BREAKING THE SOUND BARRIER
DALLAS, Texas (March 10, 2009)--Breaking The Sound Barrier at Haley-Henman is offering an experience to travel to other dimensions of sculpture, visual art and sound. Cassandra Fink, the curator of the exhibition, has challenged Dallas area artists to stretch beyond the limits of the norm and try something different. Together with Haley-Henman director, Dr. John Marcucci, she proposed the creation of works that allow the viewer to have a new experience of sound in relation to two and three dimensional artworks. The exhibition will open Saturday, April 4, 2009 and continue until May 9, 2009. The reception with the artists will be on Saturday, April 4 from 7 - 10 pm, and it is free and open to the public.
The artists who stepped up to this challenge are Annie Davis, George Davis, Riyad El-Masri, Amalia Zelaya El-Masri, Jeff Hatch, KeLaine Kvale, Christopher R. Morgan, Renee Parnell, Morton Rachofsky, Marco Rubino, John Sadler, Silvia Thornton and Cassandra Fink. Musicians will interact with these works and create musical compositions. Viewers to the gallery will also be encouraged to interact with the works and experience their own breaking of the sound barrier.
One artist in this exhibition, Morton Rachofsky, a founding member of the Texas Sculpture Association, is known for his love of geometric precision. His Cuboid Series featured in Breaking the Sound Barrier welcomes the viewer to interact with the sculpture by creating musical notes with cascading balls. Another artist, Silvia Thornton, presents her encaustic (wax and mixed media) wall relief book that plays music from Beethoven when opened, and can be strummed by hand. Renee Parnell's red cedar sculpture, At Land's End is her own version of an ancient Egyptian wooded musical instrument called a sistrum. This sculpture creates sounds with moving aqua glass. Another highlight of the show is a bronze mammary orchestra series created by George Davis. Inspired by Ellen Fullman's Long String Instrument, Christopher R. Morgan, Collin Professor of Music, brings his new music sound with forty-four foot long resonating strings.

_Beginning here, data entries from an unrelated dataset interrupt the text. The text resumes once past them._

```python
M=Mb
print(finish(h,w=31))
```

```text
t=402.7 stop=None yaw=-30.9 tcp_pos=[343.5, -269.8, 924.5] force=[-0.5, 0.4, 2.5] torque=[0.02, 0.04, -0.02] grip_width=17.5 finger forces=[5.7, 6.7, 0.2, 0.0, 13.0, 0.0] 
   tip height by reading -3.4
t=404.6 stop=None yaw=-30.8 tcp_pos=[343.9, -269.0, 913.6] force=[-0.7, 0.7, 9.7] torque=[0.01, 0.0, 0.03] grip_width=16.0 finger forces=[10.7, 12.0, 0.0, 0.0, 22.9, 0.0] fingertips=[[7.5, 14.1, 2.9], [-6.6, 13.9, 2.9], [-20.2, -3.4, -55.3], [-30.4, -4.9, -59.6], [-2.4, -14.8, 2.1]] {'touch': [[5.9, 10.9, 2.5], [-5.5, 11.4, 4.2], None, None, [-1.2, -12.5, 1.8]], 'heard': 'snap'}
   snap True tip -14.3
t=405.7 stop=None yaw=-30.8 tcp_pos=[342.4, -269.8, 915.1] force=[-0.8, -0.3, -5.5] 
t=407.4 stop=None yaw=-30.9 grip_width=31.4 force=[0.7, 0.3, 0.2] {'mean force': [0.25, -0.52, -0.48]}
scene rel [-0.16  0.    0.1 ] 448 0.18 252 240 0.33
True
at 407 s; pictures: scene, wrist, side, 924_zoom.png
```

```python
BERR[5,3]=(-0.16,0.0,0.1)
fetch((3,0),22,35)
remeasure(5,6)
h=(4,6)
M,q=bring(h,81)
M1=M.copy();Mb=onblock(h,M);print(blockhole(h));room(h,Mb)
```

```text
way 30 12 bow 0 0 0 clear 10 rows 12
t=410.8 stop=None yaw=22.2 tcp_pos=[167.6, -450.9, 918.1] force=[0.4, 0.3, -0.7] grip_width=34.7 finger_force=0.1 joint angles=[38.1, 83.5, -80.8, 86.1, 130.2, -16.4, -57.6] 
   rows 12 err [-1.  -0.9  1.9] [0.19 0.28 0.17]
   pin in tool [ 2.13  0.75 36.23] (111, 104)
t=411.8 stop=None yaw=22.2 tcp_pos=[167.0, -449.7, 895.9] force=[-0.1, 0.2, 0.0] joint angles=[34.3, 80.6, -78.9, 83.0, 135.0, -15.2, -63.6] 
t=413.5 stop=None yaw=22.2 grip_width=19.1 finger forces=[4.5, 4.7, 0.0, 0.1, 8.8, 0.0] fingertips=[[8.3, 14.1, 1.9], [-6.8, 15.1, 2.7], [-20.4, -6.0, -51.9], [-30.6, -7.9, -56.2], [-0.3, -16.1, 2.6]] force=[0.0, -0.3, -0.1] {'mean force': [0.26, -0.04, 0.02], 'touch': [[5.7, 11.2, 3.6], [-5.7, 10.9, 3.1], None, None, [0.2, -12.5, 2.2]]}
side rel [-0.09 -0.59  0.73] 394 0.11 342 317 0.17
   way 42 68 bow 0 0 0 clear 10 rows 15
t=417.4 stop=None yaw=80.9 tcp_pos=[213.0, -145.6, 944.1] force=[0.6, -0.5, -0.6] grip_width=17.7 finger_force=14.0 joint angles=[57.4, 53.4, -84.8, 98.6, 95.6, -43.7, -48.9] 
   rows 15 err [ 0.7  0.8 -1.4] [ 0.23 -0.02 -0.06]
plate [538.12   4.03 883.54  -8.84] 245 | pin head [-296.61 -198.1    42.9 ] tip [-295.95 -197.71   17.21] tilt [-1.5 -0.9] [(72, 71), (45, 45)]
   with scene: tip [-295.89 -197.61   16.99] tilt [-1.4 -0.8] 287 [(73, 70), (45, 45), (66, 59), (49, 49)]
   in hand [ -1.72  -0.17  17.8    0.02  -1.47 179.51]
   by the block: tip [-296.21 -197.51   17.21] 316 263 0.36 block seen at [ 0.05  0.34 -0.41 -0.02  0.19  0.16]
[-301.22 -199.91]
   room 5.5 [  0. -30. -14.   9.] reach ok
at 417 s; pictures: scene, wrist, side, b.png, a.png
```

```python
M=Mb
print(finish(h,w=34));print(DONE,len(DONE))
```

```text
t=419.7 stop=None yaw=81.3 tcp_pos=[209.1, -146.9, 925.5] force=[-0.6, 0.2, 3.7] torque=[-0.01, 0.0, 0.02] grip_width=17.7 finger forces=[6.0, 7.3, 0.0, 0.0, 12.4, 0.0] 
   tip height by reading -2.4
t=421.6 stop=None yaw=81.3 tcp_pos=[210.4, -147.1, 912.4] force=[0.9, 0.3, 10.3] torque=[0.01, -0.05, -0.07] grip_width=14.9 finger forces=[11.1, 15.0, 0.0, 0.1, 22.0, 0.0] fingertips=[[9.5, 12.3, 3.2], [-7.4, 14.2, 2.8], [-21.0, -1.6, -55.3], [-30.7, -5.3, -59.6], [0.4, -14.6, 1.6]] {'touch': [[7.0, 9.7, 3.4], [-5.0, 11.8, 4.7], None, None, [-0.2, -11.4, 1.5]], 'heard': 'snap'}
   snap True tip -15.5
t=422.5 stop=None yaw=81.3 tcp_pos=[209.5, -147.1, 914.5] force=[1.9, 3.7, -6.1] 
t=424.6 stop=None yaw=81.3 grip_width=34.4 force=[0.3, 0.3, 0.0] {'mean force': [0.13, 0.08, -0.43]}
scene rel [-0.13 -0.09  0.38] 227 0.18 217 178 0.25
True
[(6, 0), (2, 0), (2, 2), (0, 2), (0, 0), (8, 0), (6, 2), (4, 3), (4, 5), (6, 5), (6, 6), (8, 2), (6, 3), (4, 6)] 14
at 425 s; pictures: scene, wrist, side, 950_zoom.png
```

Breaking The Sound Barrier will showcase self induced and interactive types of sound with high-tech multimedia pieces to fine art that ask the viewer's involvement. The sculptural works will be bronze, exotic woods, steel, copper, glass, crystals and stone. The visual works will explore feelings of sound, such as Annie Davis' glass paintings and KeLaine Kevale's twenty-six foot ink drawing, entitled, Continuum.
The sounds of these sculptures and others in the exhibition will begin at the opening reception when the group, Impending Bloom, a world music flute and percussion band with Craig Shropsire, Cornell Kinderknecht (who just received the award for one of Texas's Best Musicians), and Martin McCall will set the tempo with their music and show guests how to play the sonic sculptures.